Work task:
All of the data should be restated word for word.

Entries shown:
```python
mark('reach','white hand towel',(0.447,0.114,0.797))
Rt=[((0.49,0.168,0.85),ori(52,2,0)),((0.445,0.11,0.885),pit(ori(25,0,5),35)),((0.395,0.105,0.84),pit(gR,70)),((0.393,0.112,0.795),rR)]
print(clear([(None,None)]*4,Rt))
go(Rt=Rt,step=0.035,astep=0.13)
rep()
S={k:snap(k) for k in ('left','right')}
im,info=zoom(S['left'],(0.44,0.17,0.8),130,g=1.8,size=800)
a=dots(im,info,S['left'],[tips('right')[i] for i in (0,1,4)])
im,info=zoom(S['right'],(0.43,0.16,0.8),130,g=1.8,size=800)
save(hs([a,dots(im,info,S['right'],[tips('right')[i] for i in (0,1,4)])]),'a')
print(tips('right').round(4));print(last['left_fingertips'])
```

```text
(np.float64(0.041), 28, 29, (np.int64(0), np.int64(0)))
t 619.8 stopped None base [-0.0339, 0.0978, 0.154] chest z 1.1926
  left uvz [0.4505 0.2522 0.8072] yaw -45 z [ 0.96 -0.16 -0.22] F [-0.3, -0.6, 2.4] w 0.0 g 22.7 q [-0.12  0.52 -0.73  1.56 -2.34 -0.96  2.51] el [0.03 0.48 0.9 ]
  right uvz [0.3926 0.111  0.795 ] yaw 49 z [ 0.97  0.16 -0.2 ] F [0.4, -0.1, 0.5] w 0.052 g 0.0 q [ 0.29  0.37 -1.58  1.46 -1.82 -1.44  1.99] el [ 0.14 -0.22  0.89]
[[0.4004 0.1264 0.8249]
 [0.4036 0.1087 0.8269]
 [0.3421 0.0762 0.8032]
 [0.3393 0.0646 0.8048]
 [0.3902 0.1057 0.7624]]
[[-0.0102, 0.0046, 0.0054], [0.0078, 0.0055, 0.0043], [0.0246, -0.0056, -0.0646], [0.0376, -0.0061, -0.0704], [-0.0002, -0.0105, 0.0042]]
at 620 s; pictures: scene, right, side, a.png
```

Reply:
```python
mark('reach','white hand towel',(0.447,0.114,0.797))
Rt=[((0.49,0.168,0.85),ori(52,2,0)),((0.445,0.11,0.885),pit(ori(25,0,5),35)),((0.395,0.105,0.84),pit(gR,70)),((0.393,0.112,0.795),rR)]
print(clear([(None,None)]*4,Rt))
go(Rt=Rt,step=0.035,astep=0.13)
rep()
S={k:snap(k) for k in ('left','right')}
im,info=zoom(S['left'],(0.44,0.17,0.8),130,g=1.8,size=800)
a=dots(im,info,S['left'],[tips('right')[i] for i in (0,1,4)])
im,info=zoom(S['right'],(0.43,0.16,0.8),130,g=1.8,size=800)
save(hs([a,dots(im,info,S['right'],[tips('right')[i] for i in (0,1,4)])]),'a')
print(tips('right').round(4));print(last['left_fingertips'])
```

```text
(np.float64(0.041), 28, 29, (np.int64(0), np.int64(0)))
t 619.8 stopped None base [-0.0339, 0.0978, 0.154] chest z 1.1926
  left uvz [0.4505 0.2522 0.8072] yaw -45 z [ 0.96 -0.16 -0.22] F [-0.3, -0.6, 2.4] w 0.0 g 22.7 q [-0.12  0.52 -0.73  1.56 -2.34 -0.96  2.51] el [0.03 0.48 0.9 ]
  right uvz [0.3926 0.111  0.795 ] yaw 49 z [ 0.97  0.16 -0.2 ] F [0.4, -0.1, 0.5] w 0.052 g 0.0 q [ 0.29  0.37 -1.58  1.46 -1.82 -1.44  1.99] el [ 0.14 -0.22  0.89]
[[0.4004 0.1264 0.8249]
 [0.4036 0.1087 0.8269]
 [0.3421 0.0762 0.8032]
 [0.3393 0.0646 0.8048]
 [0.3902 0.1057 0.7624]]
[[-0.0102, 0.0046, 0.0054], [0.0078, 0.0055, 0.0043], [0.0246, -0.0056, -0.0646], [0.0376, -0.0061, -0.0704], [-0.0002, -0.0105, 0.0042]]
at 620 s; pictures: scene, right, side, a.png
```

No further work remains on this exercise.